O presidente da Abiquim relaciona, entre outras iniciativas estruturais e de maior fôlego, as discussões nos Estados Unidos em torno do chamado Plano Biden, que propõe incentivos para reestruturar e reforçar a capacidade industrial doméstica e a inovação tecnológica, com recursos na faixa de US$ 1,5 trilhão para a reconstrução da indústria e para promover a transição rumo a uma economia mais verde. E menciona ainda o novo Plano Quinquenal da China, o “New Deal” arquitetado pela Coreia do Sul, ambos igualmente contemplando recursos para investimentos e estímulos fiscais. Todos “são exemplos concretos daquilo que imediatamente temos que fazer pelo Brasil para voltarmos a ter condições de competir internacionalmente”, sustenta ainda.
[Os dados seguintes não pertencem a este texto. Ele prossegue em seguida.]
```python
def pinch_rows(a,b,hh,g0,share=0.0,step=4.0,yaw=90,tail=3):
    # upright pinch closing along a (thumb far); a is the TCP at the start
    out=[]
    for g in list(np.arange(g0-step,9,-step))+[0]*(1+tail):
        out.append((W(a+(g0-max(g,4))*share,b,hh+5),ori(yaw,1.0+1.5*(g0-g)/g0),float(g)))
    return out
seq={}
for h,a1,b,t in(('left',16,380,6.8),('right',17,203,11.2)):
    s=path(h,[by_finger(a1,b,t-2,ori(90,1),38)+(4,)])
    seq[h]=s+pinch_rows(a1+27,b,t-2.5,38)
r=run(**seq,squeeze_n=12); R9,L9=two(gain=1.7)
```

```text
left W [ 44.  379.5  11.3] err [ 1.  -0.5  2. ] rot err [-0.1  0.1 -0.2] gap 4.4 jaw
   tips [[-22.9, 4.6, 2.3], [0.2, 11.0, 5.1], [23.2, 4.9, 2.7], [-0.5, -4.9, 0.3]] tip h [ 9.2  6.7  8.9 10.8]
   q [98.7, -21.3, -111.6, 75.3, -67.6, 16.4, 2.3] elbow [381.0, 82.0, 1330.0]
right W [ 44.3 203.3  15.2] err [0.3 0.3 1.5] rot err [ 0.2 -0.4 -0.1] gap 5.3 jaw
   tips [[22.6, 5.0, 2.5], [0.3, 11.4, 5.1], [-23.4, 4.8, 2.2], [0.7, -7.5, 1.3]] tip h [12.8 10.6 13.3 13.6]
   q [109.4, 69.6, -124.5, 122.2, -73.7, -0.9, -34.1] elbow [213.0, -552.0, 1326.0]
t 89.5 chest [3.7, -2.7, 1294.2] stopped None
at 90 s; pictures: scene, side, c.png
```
Em conversa com a coluna, Marino relembra ainda que a cadeia de produtos intermediários farmacêuticos cegou a operar no País com mais de 180 fábricas, atualmente resumidas a uma dezena e meia ainda em operação. “Até 2018, a Rhodia Solvay produzia o ácido acetilsalicílico no Brasil e hoje importa o produto”, resume. Literalmente, o País passou a comprar lá fora até aspirina, o que mostra o tamanho da dependência que vai se alargando por aqui.

Balanço

  • O relatório mensal da Abiquim, que acompanha os números da balança comercial do setor, registra que o País “ultrapassou, de maneira inédita e simultânea, duas marcas particularmente alarmantes”, referindo-se às importações realizadas em setembro e ao déficit comercial de US$ 40,3 bilhões acumulado nos 12 meses encerrados naquele mesmo mês. A se manter naqueles níveis, o rombo entre exportações e importações neste ano tende a superar o recorde anterior, registrado em 2013, com saldo negativo próximo de US$ 32,0 bilhões.
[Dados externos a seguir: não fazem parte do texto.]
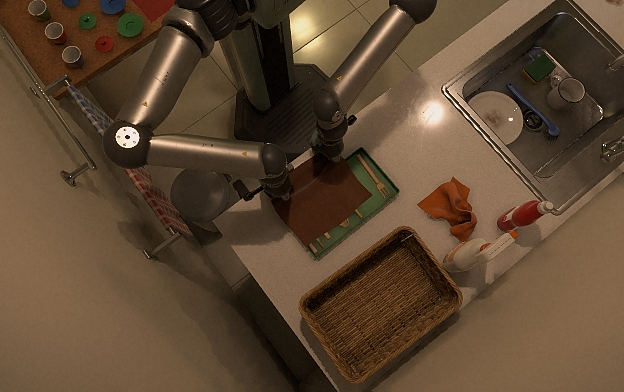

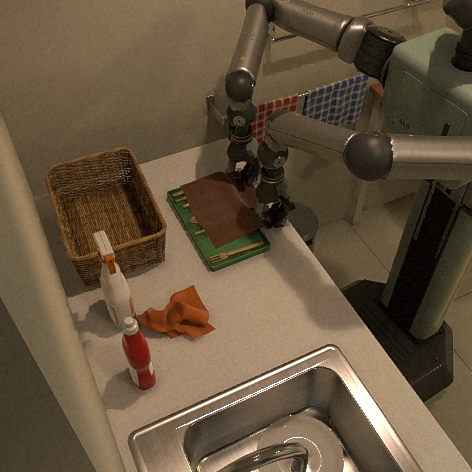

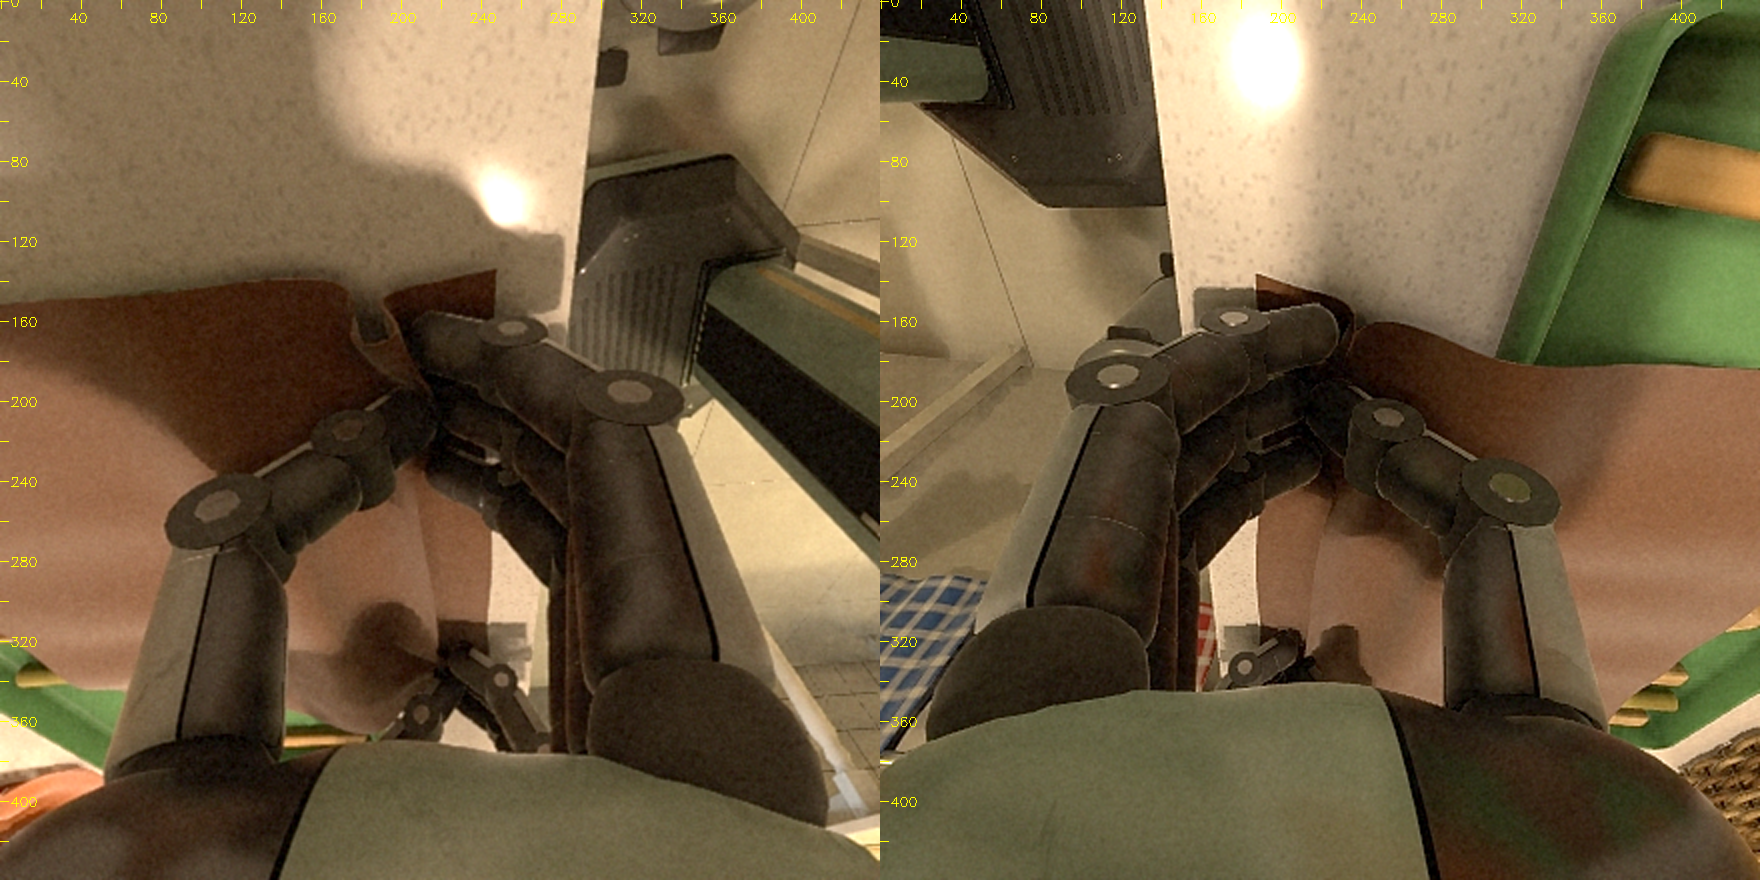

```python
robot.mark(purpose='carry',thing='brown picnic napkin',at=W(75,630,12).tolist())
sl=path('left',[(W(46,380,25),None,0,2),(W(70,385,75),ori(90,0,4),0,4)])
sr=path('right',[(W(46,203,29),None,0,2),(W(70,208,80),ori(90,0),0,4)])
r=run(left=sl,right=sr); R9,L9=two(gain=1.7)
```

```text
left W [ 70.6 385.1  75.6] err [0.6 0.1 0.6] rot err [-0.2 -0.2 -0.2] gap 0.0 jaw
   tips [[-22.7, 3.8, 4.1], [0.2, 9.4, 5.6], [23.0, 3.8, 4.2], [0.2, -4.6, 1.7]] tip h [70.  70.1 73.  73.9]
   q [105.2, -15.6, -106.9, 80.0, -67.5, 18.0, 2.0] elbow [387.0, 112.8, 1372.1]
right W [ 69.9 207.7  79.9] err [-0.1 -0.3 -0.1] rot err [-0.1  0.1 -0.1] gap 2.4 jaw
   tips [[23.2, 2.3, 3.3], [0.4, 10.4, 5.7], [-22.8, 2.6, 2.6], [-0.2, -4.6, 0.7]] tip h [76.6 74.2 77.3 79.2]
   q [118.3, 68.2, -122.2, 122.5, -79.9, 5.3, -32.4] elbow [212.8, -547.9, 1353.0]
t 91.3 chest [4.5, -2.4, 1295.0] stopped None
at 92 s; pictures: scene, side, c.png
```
  • As importações e produtos e insumos químicos atingiram valores históricos em setembro, aproximando-se de US$ 6,244 bilhões, frente a US$ 4,869 bilhões em igual mês do ano passado, num incremento de 20,3%. O déficit na balança comercial do setor, no mesmo mês, chegou a US$ 4,978 bilhões, crescendo 32,4% em relação a setembro de 2020, quando havia sido de US$ 3,759 bilhões.
  • Nos nove primeiros meses deste ano, a indústria química importou US$ 42,402 bilhões, mais do que em todo o ano passado (US$ 41,374 bilhões) e 39,8% acima dos níveis acumulados entre janeiro e setembro de 2020 (US$ 30,335 bilhões). Nessa mesma toada, não se descarta a possibilidade de as compras externas se aproximarem bastante dos US$ 50,0 bilhões, com o saldo negativo atingindo alguma coisa acima de US$ 40,0 bilhões. Seriam dois resultados inéditos na trajetória do setor, que chegou a responder por 3,6% do Produto Interno Bruto (PIB) em 2004 e teve sua participação reduzida para 2,3% em 2019, segundo números da Abiquim.
  • Se as importações crescem de forma acelerada, as exportações igualmente avançam, mas numa velocidade relativamente mais moderada, praticamente repondo o espaço perdido em 2020. No ano passado, comparadas a 2019, as vendas externas de produtos químicos haviam sofrido baixa de 13,61%, somando US$ 10,958 bilhões frente a US$ 12,685 bilhões um ano antes.
  • Entre janeiro e setembro deste ano, a indústria química exportou US$ 10,200 bilhões, avançando 23,6% em relação ao mesmo período do ano passado (US$ 8,253 bilhões) e já se aproximando do número alcançado nos 12 meses de 2020. O problema é que as exportações, já há alguns anos, têm correspondido a um quarto do valor dispendido em dólares pelo setor para importar insumos e outros produtos químicos.Como consequência, o déficit comercial do setor aumentou 45,8% na comparação entre os nove meses iniciais deste ano e o mesmo intervalo de 2020, saltando de US$ 22,082 bilhões para US$ 32,202 bilhões, igualando-se ao pior resultado do setor, alcançado em 2013.
  • As importações de produtos farmacêuticos e de fertilizantes, incluindo insumos intermediários, experimentaram saltos de 35,8% e de 61,4% respectivamente. No primeiro setor, sempre entre janeiro e setembro de cada ano, as compras passaram de US$ 8,048 bilhões em 2020 para US$ 10,931 bilhões. No segundo caso, foram importados neste ano US$ 9,555 bilhões diante de US$ 5,920 bilhões no ano passado. O déficit comercial na área dos fertilizantes aumentou nada menos do que 62,0%, saltando de pouco menos de US$ 5,80 bilhões para US$ 9,394 bilhões. O rombo na indústria farmacêutica cresceu 41,6%, saindo de US$ 6,944 bilhões para US$ 9,831 bilhões. Somados, os dois setores responderam por 59,7% de todo o déficit da indústria química.